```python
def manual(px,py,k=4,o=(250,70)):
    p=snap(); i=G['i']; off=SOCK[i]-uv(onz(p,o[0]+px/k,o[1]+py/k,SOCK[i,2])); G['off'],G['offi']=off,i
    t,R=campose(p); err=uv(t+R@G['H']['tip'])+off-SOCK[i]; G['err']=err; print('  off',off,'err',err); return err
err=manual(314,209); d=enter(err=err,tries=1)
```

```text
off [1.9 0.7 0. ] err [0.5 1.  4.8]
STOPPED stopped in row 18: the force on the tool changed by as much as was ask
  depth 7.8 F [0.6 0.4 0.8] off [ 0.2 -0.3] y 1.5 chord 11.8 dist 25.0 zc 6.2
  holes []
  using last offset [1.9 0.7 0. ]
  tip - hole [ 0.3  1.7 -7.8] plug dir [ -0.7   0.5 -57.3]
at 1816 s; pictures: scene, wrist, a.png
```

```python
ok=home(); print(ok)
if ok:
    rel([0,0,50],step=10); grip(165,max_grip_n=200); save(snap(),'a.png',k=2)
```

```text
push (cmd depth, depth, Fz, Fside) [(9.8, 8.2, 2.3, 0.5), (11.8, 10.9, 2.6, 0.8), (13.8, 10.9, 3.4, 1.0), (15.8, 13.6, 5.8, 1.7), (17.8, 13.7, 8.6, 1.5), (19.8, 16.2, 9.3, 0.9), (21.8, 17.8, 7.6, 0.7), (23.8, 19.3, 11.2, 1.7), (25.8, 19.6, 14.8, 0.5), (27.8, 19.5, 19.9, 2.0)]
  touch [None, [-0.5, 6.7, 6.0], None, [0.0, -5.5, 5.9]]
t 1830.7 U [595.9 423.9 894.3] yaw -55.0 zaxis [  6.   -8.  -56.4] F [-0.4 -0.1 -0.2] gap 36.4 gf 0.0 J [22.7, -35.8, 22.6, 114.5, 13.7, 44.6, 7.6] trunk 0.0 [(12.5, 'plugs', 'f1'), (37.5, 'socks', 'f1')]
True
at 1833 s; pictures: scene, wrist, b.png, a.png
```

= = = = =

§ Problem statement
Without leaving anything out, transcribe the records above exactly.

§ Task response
```python
def manual(px,py,k=4,o=(250,70)):
    p=snap(); i=G['i']; off=SOCK[i]-uv(onz(p,o[0]+px/k,o[1]+py/k,SOCK[i,2])); G['off'],G['offi']=off,i
    t,R=campose(p); err=uv(t+R@G['H']['tip'])+off-SOCK[i]; G['err']=err; print('  off',off,'err',err); return err
err=manual(314,209); d=enter(err=err,tries=1)
```

```text
off [1.9 0.7 0. ] err [0.5 1.  4.8]
STOPPED stopped in row 18: the force on the tool changed by as much as was ask
  depth 7.8 F [0.6 0.4 0.8] off [ 0.2 -0.3] y 1.5 chord 11.8 dist 25.0 zc 6.2
  holes []
  using last offset [1.9 0.7 0. ]
  tip - hole [ 0.3  1.7 -7.8] plug dir [ -0.7   0.5 -57.3]
at 1816 s; pictures: scene, wrist, a.png
```

```python
ok=home(); print(ok)
if ok:
    rel([0,0,50],step=10); grip(165,max_grip_n=200); save(snap(),'a.png',k=2)
```

```text
push (cmd depth, depth, Fz, Fside) [(9.8, 8.2, 2.3, 0.5), (11.8, 10.9, 2.6, 0.8), (13.8, 10.9, 3.4, 1.0), (15.8, 13.6, 5.8, 1.7), (17.8, 13.7, 8.6, 1.5), (19.8, 16.2, 9.3, 0.9), (21.8, 17.8, 7.6, 0.7), (23.8, 19.3, 11.2, 1.7), (25.8, 19.6, 14.8, 0.5), (27.8, 19.5, 19.9, 2.0)]
  touch [None, [-0.5, 6.7, 6.0], None, [0.0, -5.5, 5.9]]
t 1830.7 U [595.9 423.9 894.3] yaw -55.0 zaxis [  6.   -8.  -56.4] F [-0.4 -0.1 -0.2] gap 36.4 gf 0.0 J [22.7, -35.8, 22.6, 114.5, 13.7, 44.6, 7.6] trunk 0.0 [(12.5, 'plugs', 'f1'), (37.5, 'socks', 'f1')]
True
at 1833 s; pictures: scene, wrist, b.png, a.png
```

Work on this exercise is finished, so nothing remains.